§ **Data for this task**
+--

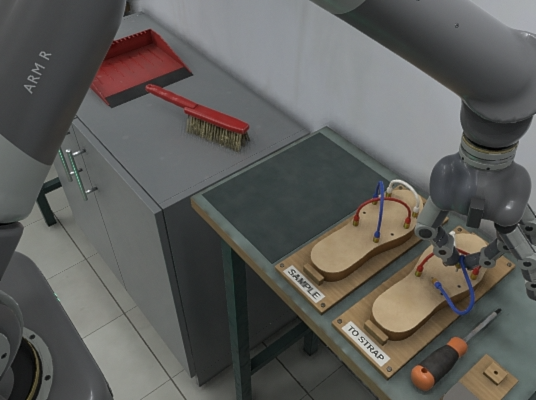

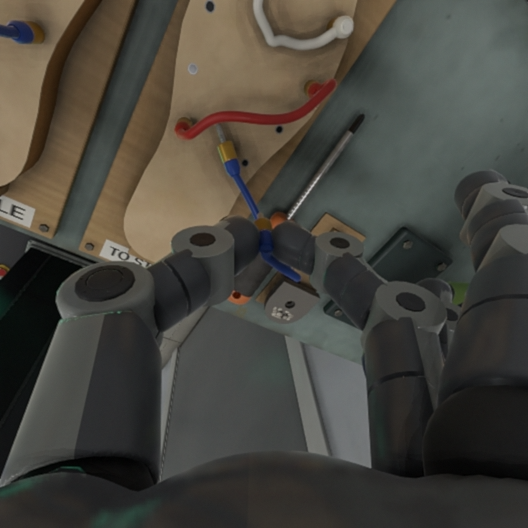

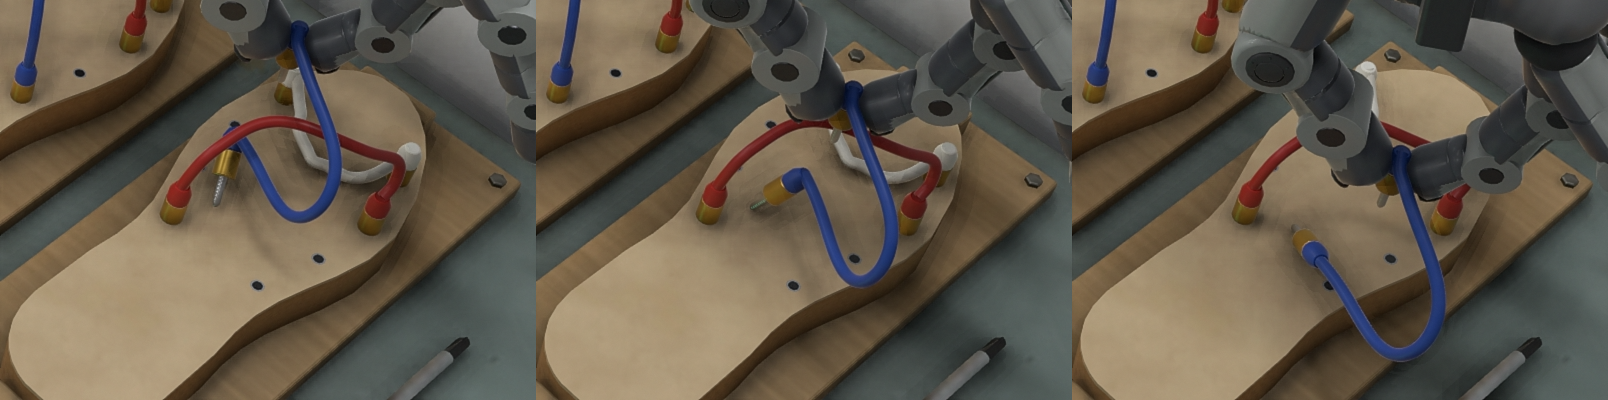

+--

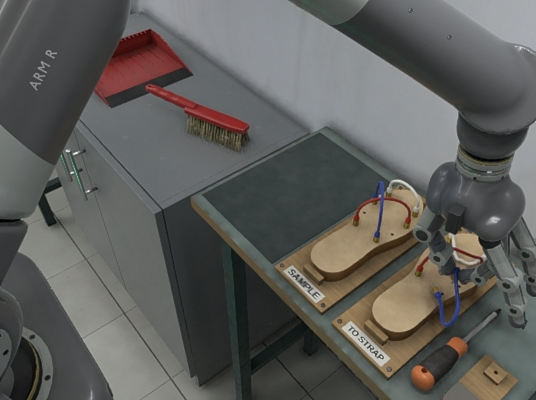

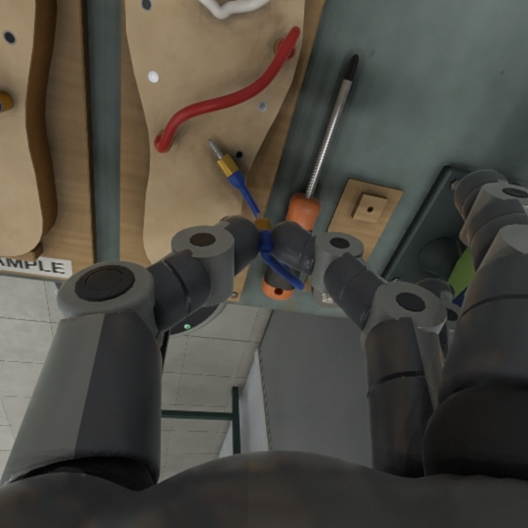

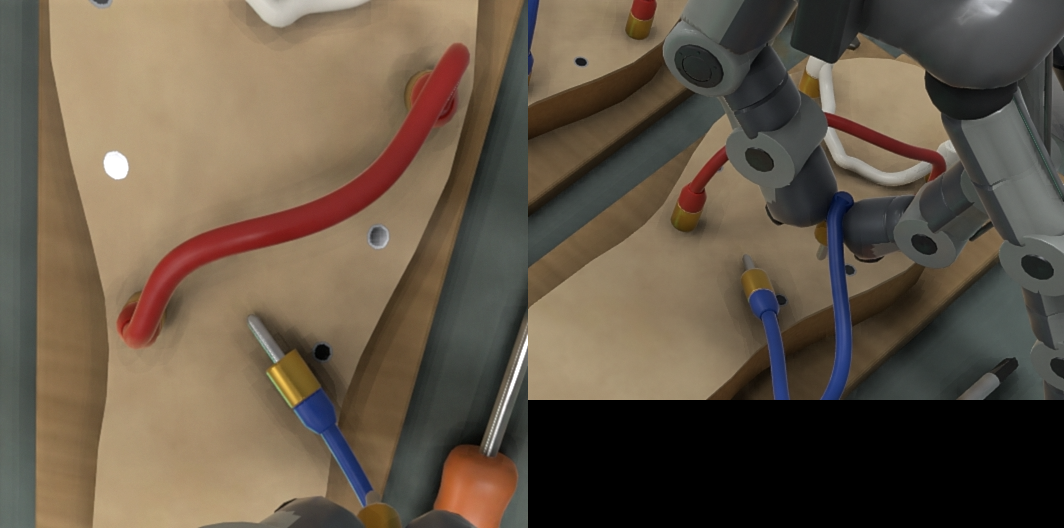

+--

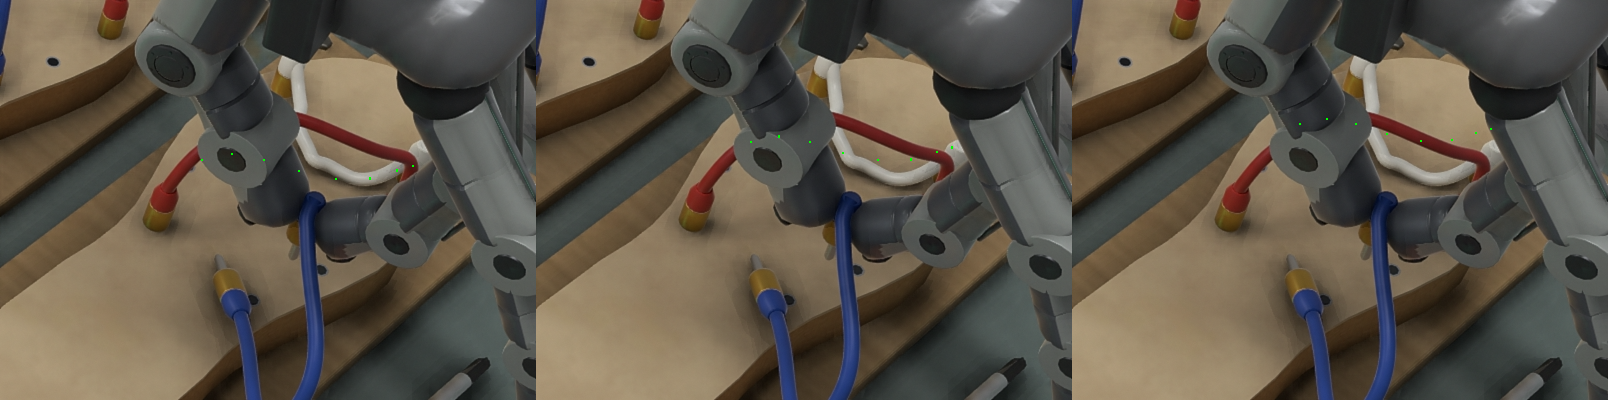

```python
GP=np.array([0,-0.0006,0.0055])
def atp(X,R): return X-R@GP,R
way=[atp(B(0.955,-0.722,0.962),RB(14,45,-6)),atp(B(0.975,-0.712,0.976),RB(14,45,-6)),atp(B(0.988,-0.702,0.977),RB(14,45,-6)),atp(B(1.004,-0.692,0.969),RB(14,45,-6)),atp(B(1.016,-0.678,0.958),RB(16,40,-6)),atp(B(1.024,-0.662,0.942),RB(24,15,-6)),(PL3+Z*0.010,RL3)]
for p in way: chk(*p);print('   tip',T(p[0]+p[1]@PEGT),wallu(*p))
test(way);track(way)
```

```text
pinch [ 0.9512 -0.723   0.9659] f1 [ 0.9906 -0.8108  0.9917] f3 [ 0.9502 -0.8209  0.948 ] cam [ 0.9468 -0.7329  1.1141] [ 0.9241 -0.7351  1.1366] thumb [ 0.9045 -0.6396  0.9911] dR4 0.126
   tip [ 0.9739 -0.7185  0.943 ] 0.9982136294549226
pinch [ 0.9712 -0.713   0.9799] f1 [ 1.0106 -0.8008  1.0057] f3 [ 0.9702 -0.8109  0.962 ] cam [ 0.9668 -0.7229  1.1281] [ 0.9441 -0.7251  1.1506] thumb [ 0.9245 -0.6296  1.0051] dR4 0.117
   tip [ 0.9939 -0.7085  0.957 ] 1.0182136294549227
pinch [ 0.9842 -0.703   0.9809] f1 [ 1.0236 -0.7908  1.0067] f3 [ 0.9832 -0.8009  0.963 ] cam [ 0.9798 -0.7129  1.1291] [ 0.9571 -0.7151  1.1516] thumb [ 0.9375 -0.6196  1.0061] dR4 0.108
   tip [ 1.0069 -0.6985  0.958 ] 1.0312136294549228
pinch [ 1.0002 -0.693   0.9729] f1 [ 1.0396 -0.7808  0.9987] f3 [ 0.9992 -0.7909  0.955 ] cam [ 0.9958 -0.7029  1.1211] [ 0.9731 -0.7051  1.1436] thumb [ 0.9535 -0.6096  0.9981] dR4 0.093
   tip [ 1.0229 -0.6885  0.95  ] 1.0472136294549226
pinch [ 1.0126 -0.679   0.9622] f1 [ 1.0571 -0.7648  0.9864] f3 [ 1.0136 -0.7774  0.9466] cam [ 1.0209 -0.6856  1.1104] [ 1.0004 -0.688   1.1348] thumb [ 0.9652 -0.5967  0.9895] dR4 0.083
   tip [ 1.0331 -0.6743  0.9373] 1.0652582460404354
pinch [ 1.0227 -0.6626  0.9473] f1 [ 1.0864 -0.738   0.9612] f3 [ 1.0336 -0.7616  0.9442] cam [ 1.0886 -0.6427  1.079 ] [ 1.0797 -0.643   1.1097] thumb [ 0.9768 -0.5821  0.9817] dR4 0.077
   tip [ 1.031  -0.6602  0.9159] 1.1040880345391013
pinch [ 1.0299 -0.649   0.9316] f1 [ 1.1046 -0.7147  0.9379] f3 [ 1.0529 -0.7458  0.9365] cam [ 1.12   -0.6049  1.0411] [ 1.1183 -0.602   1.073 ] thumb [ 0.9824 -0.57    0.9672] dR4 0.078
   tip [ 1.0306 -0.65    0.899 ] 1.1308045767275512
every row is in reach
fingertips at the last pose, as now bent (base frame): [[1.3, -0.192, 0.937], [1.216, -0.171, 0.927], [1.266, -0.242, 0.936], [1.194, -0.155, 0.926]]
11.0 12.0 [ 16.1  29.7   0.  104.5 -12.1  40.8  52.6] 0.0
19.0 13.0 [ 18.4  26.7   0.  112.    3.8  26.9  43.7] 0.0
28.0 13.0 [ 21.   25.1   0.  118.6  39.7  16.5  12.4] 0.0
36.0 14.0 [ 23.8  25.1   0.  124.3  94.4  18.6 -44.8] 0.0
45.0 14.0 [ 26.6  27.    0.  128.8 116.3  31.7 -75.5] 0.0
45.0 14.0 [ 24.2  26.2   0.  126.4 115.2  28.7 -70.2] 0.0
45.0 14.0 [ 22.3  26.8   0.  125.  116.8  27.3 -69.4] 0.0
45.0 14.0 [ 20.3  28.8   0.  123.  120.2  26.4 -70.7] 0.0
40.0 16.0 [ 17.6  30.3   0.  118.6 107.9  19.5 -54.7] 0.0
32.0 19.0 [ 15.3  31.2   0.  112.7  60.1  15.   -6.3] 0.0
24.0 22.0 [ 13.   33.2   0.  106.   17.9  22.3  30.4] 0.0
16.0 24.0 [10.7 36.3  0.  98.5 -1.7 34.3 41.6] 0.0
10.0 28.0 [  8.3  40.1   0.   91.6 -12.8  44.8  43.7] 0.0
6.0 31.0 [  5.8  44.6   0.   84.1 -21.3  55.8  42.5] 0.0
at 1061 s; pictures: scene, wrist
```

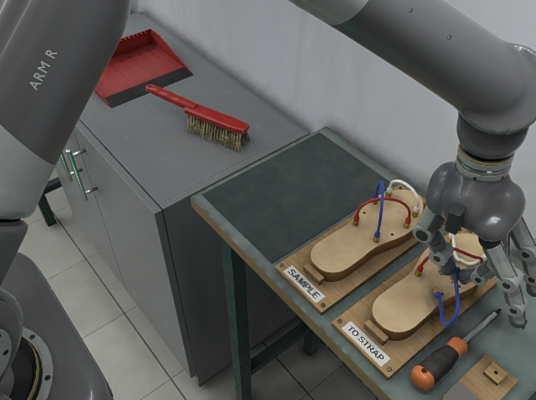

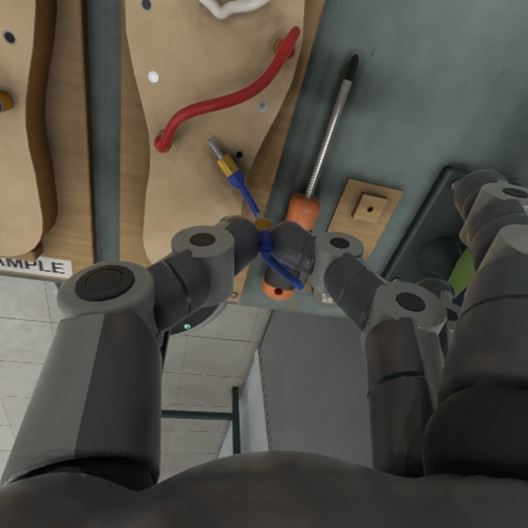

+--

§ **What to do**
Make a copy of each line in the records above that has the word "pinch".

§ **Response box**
pinch [ 0.9512 -0.723   0.9659] f1 [ 0.9906 -0.8108  0.9917] f3 [ 0.9502 -0.8209  0.948 ] cam [ 0.9468 -0.7329  1.1141] [ 0.9241 -0.7351  1.1366] thumb [ 0.9045 -0.6396  0.9911] dR4 0.126
pinch [ 0.9712 -0.713   0.9799] f1 [ 1.0106 -0.8008  1.0057] f3 [ 0.9702 -0.8109  0.962 ] cam [ 0.9668 -0.7229  1.1281] [ 0.9441 -0.7251  1.1506] thumb [ 0.9245 -0.6296  1.0051] dR4 0.117
pinch [ 0.9842 -0.703   0.9809] f1 [ 1.0236 -0.7908  1.0067] f3 [ 0.9832 -0.8009  0.963 ] cam [ 0.9798 -0.7129  1.1291] [ 0.9571 -0.7151  1.1516] thumb [ 0.9375 -0.6196  1.0061] dR4 0.108
pinch [ 1.0002 -0.693   0.9729] f1 [ 1.0396 -0.7808  0.9987] f3 [ 0.9992 -0.7909  0.955 ] cam [ 0.9958 -0.7029  1.1211] [ 0.9731 -0.7051  1.1436] thumb [ 0.9535 -0.6096  0.9981] dR4 0.093
pinch [ 1.0126 -0.679   0.9622] f1 [ 1.0571 -0.7648  0.9864] f3 [ 1.0136 -0.7774  0.9466] cam [ 1.0209 -0.6856  1.1104] [ 1.0004 -0.688   1.1348] thumb [ 0.9652 -0.5967  0.9895] dR4 0.083
pinch [ 1.0227 -0.6626  0.9473] f1 [ 1.0864 -0.738   0.9612] f3 [ 1.0336 -0.7616  0.9442] cam [ 1.0886 -0.6427  1.079 ] [ 1.0797 -0.643   1.1097] thumb [ 0.9768 -0.5821  0.9817] dR4 0.077
pinch [ 1.0299 -0.649   0.9316] f1 [ 1.1046 -0.7147  0.9379] f3 [ 1.0529 -0.7458  0.9365] cam [ 1.12   -0.6049  1.0411] [ 1.1183 -0.602   1.073 ] thumb [ 0.9824 -0.57    0.9672] dR4 0.078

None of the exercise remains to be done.